At two o’clock in the morning recently, the Badger found himself cogitating on Facebook’s woes while listening in the dark to an unrelated BBC World Service programme during which a professor frequently made the point that ‘nothing lasts forever’.  The professor’s truism struck a chord that felt relevant to the social media giant whose dominance has grown progressively since it floated publicly in 2012.    Now, just a decade since it floated and with recent events reinforcing concerns about its power, the clamour for regulation and even break-up is gaining real momentum in politicians of all persuasions. It feels like Facebook is now truly facing ‘nothing is forever’ headwinds.
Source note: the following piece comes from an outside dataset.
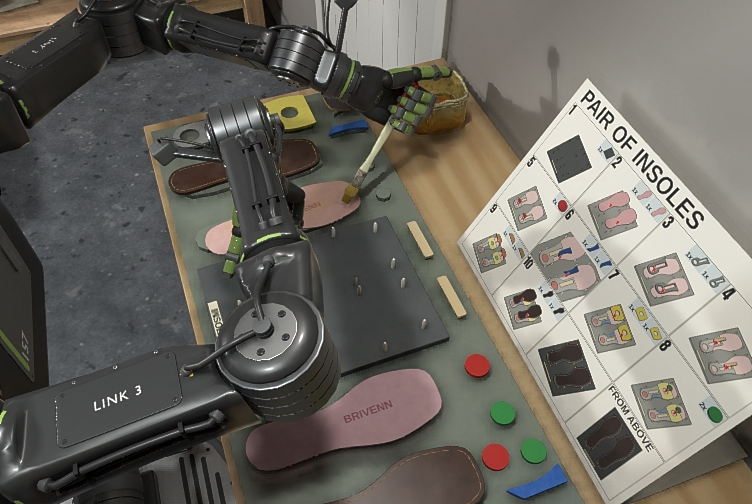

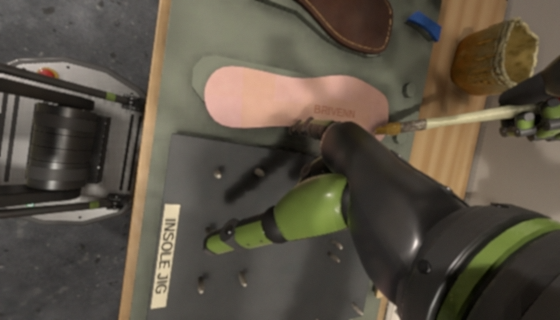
As pointed out here, it’s not technology that’s at the root of the company’s problems and negative perceptions, it’s the business model.  

Cogitations in the dark about the outage and whistle-blower claims crystalised into raised eyebrows that Facebook could have internal and external facing systems impacted by the same single point of failure, and ambivalence about the whistle-blower’s assertions given that truth is rarely as purported by one party in an argument.  Thoughts moved on to how the Badger’s use of the company’s social media platforms has significantly waned over the years as a greater appreciation of how the company uses and monetises content developed. Then there was a moment of clarity in the darkness. ‘Nothing lasts forever’ applies directly to Mr Zuckerberg’s roles as Founder, Chairman, and Chief Executive too!

Mr Zuckerberg holds both the Chairman and CEO roles, which many will argue provides a clear line of command through the whole company. However, it places a disproportionate authority in the hands of one individual.  The two roles are different, and the best corporate governance principles hold that they shouldn’t be held by the same individual. Facebook floated almost 10 years ago and so perhaps it’s time for Mr Zuckerberg to realise that ‘nothing lasts forever’ and that the time is right for him to step back and let others navigate the choppy waters of the company’s future?  With this thought in mind, the Badger turned the radio off and went to sleep.